Script update: dequant_fp8_to_bf16.py now handles ALL compressed types:

  1. FP8 weights (attention + shared experts): block-wise (128×128) dequant via float8_e4m3fn × float8_e8m0fnu scale → BF16
  2. FP4 (E2M1) expert weights: Unpack 2 FP4 values per int8 byte (lower nibble first, upper second), E2M1 LUT lookup × E8M0 scale, per-row 32-column block scaling (MXFP4 microscaling), output dimensions 2× stored dimensions → BF16
  3. Scale tensors removed after dequantization
  4. Progress output per shard with ETA

Mike's directive: strategy change

  • Drop nvfp4_experts_only — go full nvfp4 quantization on the properly dequantized BF16 model
  • Need to create scripts/model_opt_nvfp4_full.py (copy from experts_only, change --quantization from nvfp4_experts_only to nvfp4)
  • Steps: (1) Run complete dequant to get true BF16 model, (2) Run full nvfp4 quantization on it

FP4 (E2M1) expert weight format confirmed (was incorrectly assumed INT4)
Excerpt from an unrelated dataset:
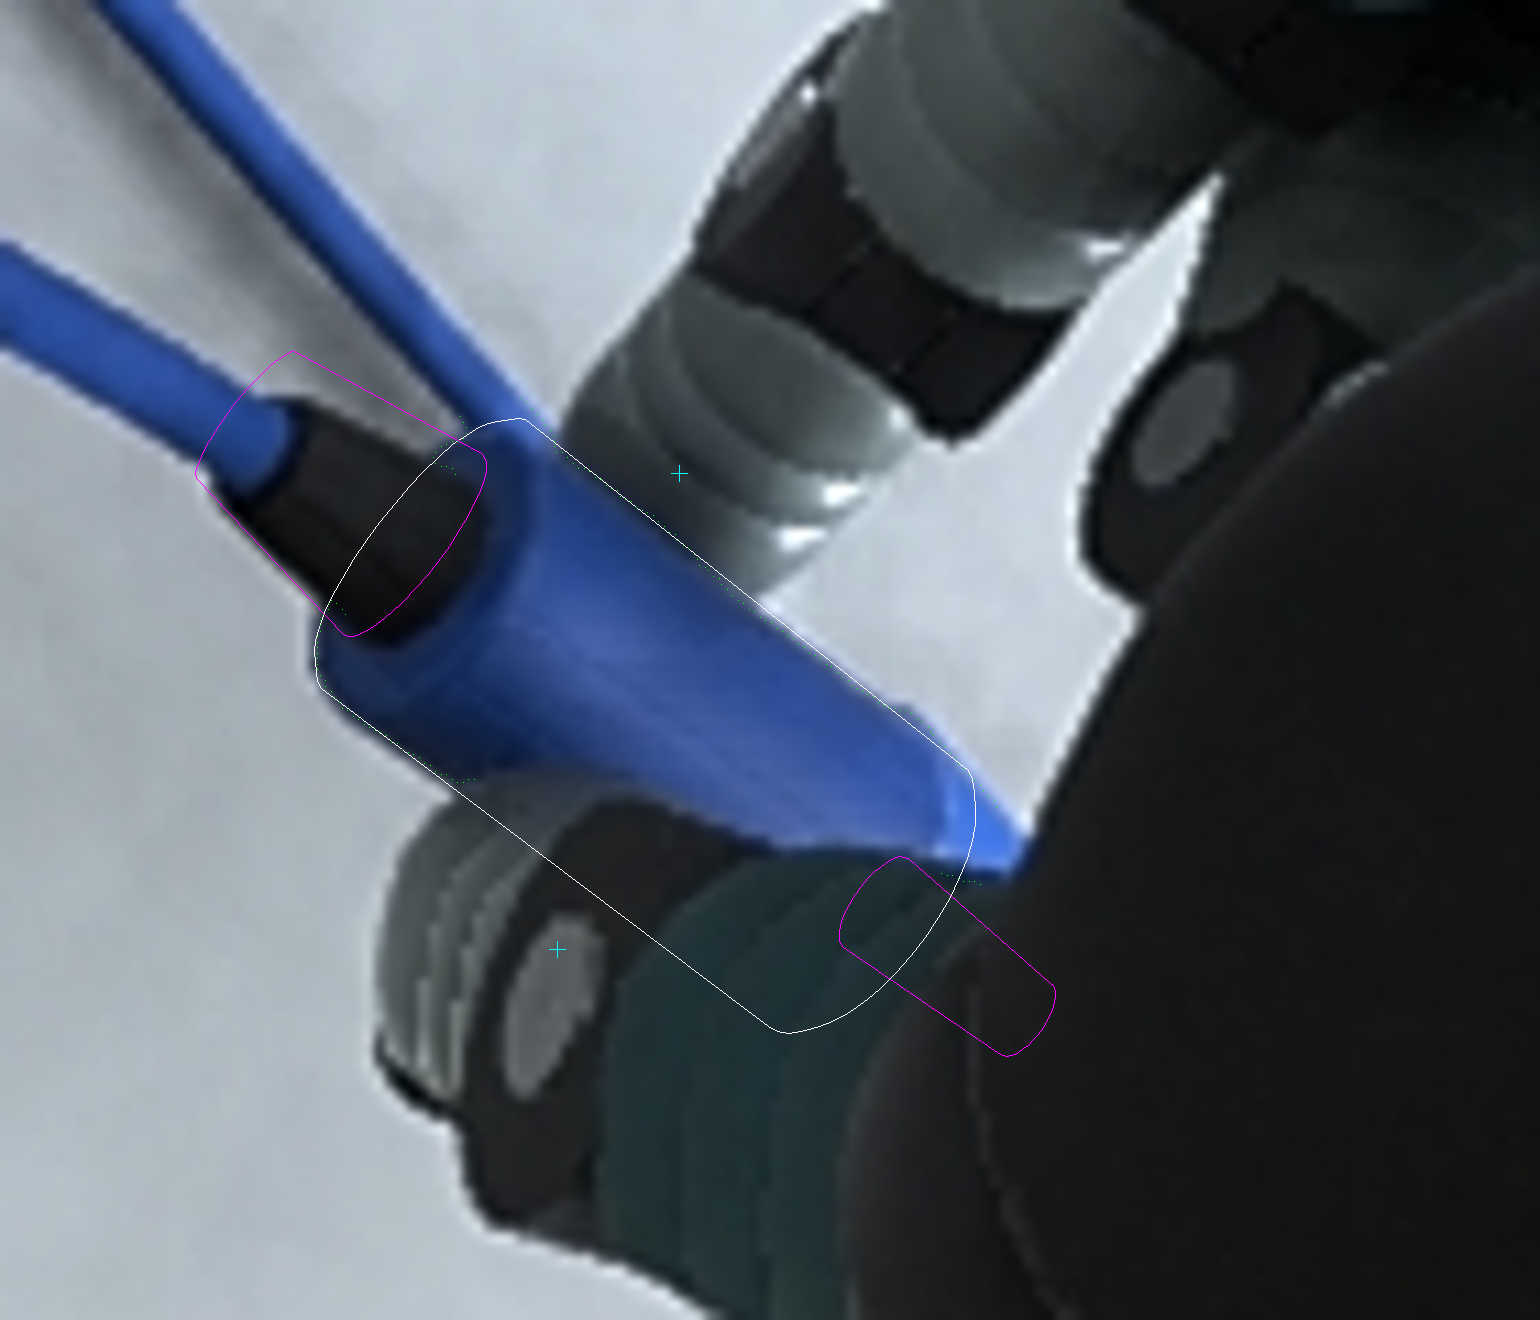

  • w1: int8 [3072, 3584] with scale float8_e8m0fnu [3072, 224] → output [3072, 7168] (224 * 32 = 7168)
  • w2: int8 [7168, 1536] with scale float8_e8m0fnu [7168, 96] → output [7168, 3072] (96 * 32 = 3072)
  • w3: int8 [3072, 3584] with scale float8_e8m0fnu [3072, 224] → output [3072, 7168]
  • Proof: nibble index 0 (+0.0) vs index 8 (-0.0) ratio = 0.996. INT4 would have -8 at index 8 (rare). FP4 has -0.0 at index 8 (same as +0.0).

Previous BF16 model is WRONG

  • The /root/nvidia-meeting/DeepSeek-V4-Pro-BF16 (782GB) only dequantized FP8 attention weights
  • FP4 expert weights and FP8 shared experts were left compressed → shape mismatches on load
  • Must re-run complete dequant, output will likely be larger (~1.1-1.2TB?)